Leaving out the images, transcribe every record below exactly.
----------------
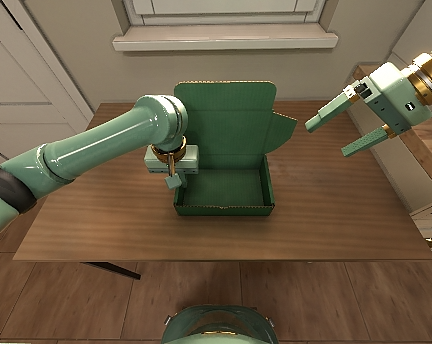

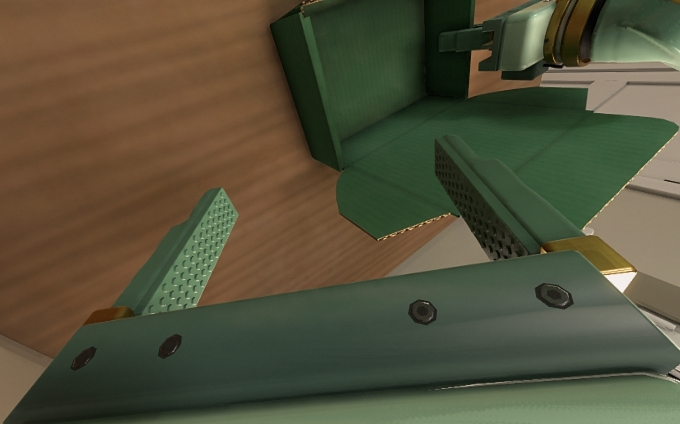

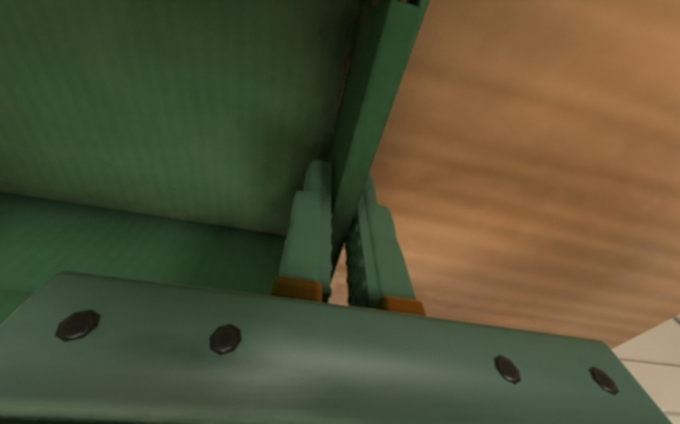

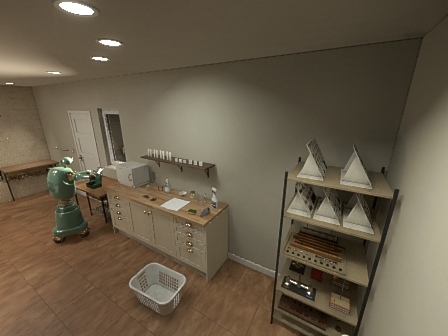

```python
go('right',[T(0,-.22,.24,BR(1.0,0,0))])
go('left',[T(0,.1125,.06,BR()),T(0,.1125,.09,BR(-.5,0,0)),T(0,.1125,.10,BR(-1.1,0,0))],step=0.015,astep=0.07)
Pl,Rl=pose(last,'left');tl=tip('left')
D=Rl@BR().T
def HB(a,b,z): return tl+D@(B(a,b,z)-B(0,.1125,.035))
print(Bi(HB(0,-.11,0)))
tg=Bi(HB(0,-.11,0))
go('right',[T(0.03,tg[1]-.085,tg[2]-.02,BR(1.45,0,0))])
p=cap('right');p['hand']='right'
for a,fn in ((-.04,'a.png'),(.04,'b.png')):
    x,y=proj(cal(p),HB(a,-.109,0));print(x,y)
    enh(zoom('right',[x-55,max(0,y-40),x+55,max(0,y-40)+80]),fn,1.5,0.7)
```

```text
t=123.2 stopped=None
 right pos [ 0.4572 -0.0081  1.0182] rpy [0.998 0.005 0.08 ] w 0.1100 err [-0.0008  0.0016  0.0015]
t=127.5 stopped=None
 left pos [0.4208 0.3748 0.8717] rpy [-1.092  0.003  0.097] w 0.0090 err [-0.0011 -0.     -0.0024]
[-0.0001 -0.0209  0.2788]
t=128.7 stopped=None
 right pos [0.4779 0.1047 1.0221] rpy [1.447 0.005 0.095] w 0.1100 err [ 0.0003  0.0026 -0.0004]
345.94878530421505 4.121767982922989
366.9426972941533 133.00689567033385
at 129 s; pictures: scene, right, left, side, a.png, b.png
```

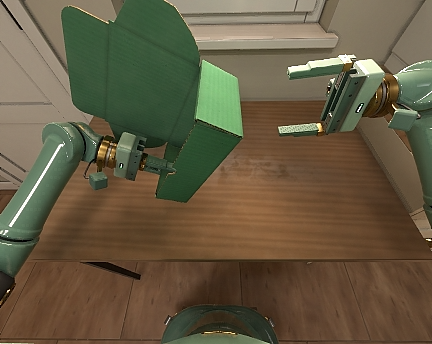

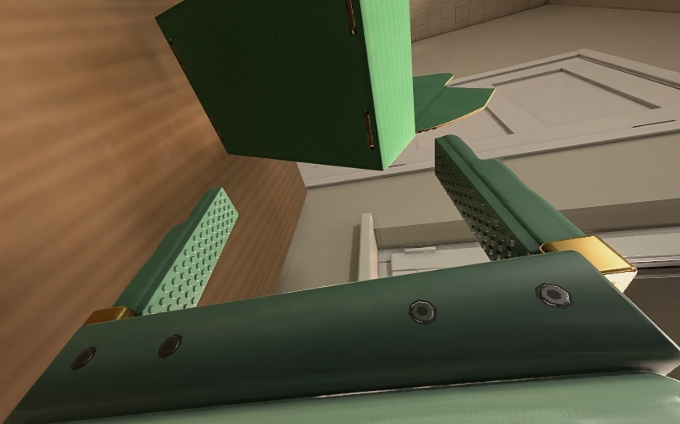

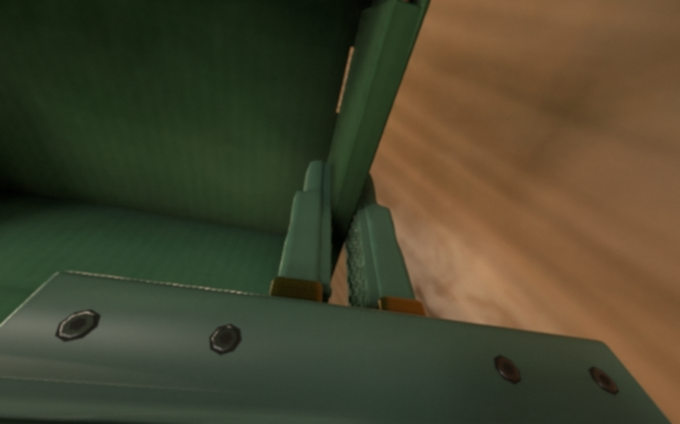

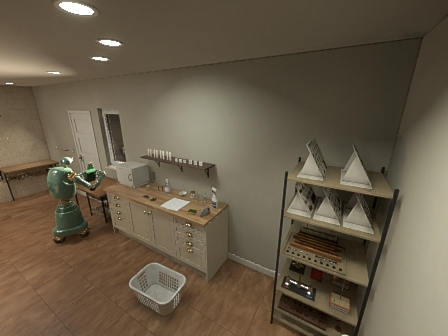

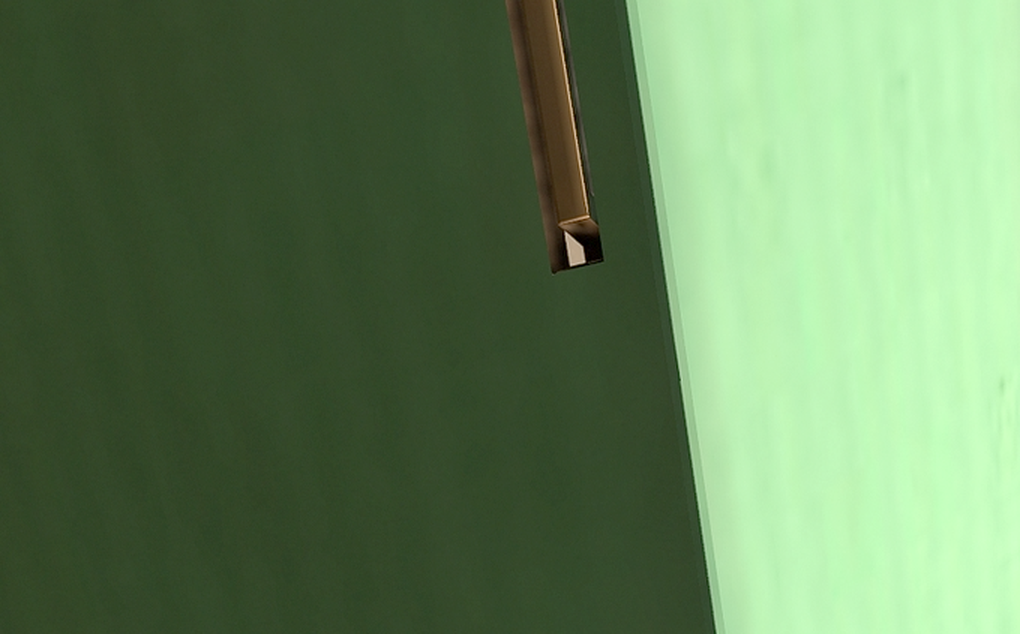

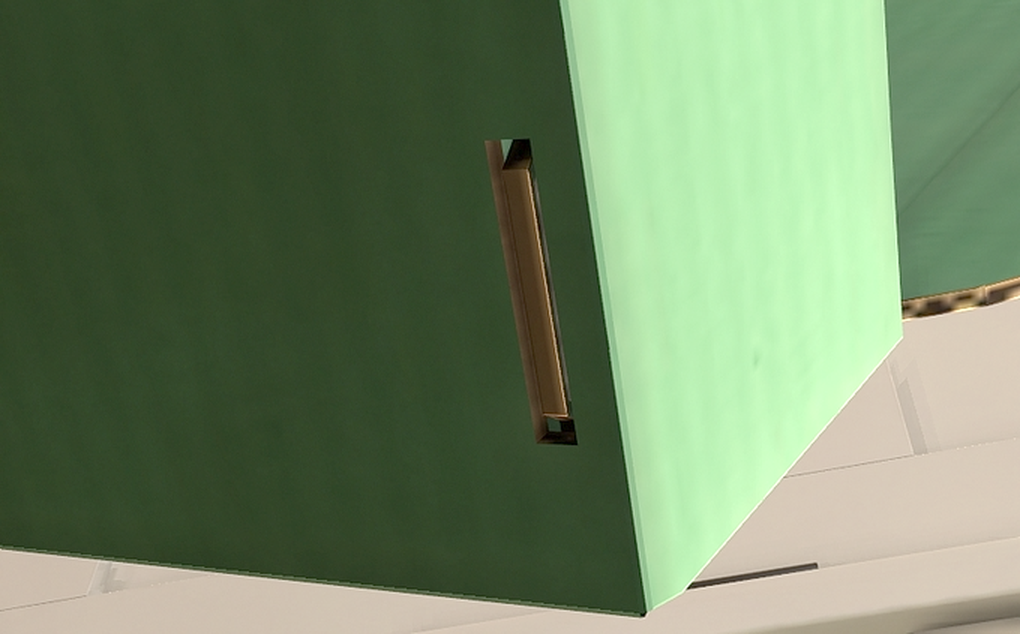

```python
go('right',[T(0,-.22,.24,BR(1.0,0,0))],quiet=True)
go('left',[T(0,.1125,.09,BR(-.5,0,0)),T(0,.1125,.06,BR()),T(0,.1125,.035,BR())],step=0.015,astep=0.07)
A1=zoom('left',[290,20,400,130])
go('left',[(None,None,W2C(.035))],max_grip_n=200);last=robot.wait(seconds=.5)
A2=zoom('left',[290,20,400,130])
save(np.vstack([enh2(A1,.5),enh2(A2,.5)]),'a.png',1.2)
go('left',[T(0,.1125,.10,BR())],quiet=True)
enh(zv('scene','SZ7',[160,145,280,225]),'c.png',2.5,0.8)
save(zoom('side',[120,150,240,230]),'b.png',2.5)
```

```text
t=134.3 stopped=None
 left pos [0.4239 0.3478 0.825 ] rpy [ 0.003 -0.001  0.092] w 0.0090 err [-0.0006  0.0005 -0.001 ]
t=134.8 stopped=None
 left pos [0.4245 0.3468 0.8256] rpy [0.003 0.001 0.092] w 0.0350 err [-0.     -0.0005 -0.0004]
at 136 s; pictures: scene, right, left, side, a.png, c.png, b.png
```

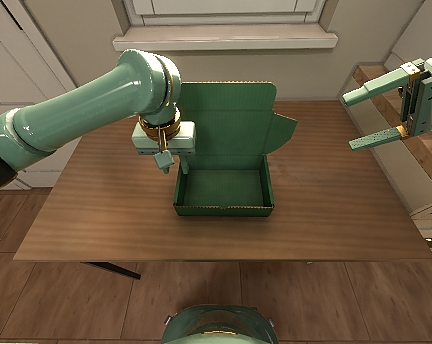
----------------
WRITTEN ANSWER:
```python
go('right',[T(0,-.22,.24,BR(1.0,0,0))])
go('left',[T(0,.1125,.06,BR()),T(0,.1125,.09,BR(-.5,0,0)),T(0,.1125,.10,BR(-1.1,0,0))],step=0.015,astep=0.07)
Pl,Rl=pose(last,'left');tl=tip('left')
D=Rl@BR().T
def HB(a,b,z): return tl+D@(B(a,b,z)-B(0,.1125,.035))
print(Bi(HB(0,-.11,0)))
tg=Bi(HB(0,-.11,0))
go('right',[T(0.03,tg[1]-.085,tg[2]-.02,BR(1.45,0,0))])
p=cap('right');p['hand']='right'
for a,fn in ((-.04,'a.png'),(.04,'b.png')):
    x,y=proj(cal(p),HB(a,-.109,0));print(x,y)
    enh(zoom('right',[x-55,max(0,y-40),x+55,max(0,y-40)+80]),fn,1.5,0.7)
```

```text
t=123.2 stopped=None
 right pos [ 0.4572 -0.0081  1.0182] rpy [0.998 0.005 0.08 ] w 0.1100 err [-0.0008  0.0016  0.0015]
t=127.5 stopped=None
 left pos [0.4208 0.3748 0.8717] rpy [-1.092  0.003  0.097] w 0.0090 err [-0.0011 -0.     -0.0024]
[-0.0001 -0.0209  0.2788]
t=128.7 stopped=None
 right pos [0.4779 0.1047 1.0221] rpy [1.447 0.005 0.095] w 0.1100 err [ 0.0003  0.0026 -0.0004]
345.94878530421505 4.121767982922989
366.9426972941533 133.00689567033385
at 129 s; pictures: scene, right, left, side, a.png, b.png
```







```python
go('right',[T(0,-.22,.24,BR(1.0,0,0))],quiet=True)
go('left',[T(0,.1125,.09,BR(-.5,0,0)),T(0,.1125,.06,BR()),T(0,.1125,.035,BR())],step=0.015,astep=0.07)
A1=zoom('left',[290,20,400,130])
go('left',[(None,None,W2C(.035))],max_grip_n=200);last=robot.wait(seconds=.5)
A2=zoom('left',[290,20,400,130])
save(np.vstack([enh2(A1,.5),enh2(A2,.5)]),'a.png',1.2)
go('left',[T(0,.1125,.10,BR())],quiet=True)
enh(zv('scene','SZ7',[160,145,280,225]),'c.png',2.5,0.8)
save(zoom('side',[120,150,240,230]),'b.png',2.5)
```

```text
t=134.3 stopped=None
 left pos [0.4239 0.3478 0.825 ] rpy [ 0.003 -0.001  0.092] w 0.0090 err [-0.0006  0.0005 -0.001 ]
t=134.8 stopped=None
 left pos [0.4245 0.3468 0.8256] rpy [0.003 0.001 0.092] w 0.0350 err [-0.     -0.0005 -0.0004]
at 136 s; pictures: scene, right, left, side, a.png, c.png, b.png
```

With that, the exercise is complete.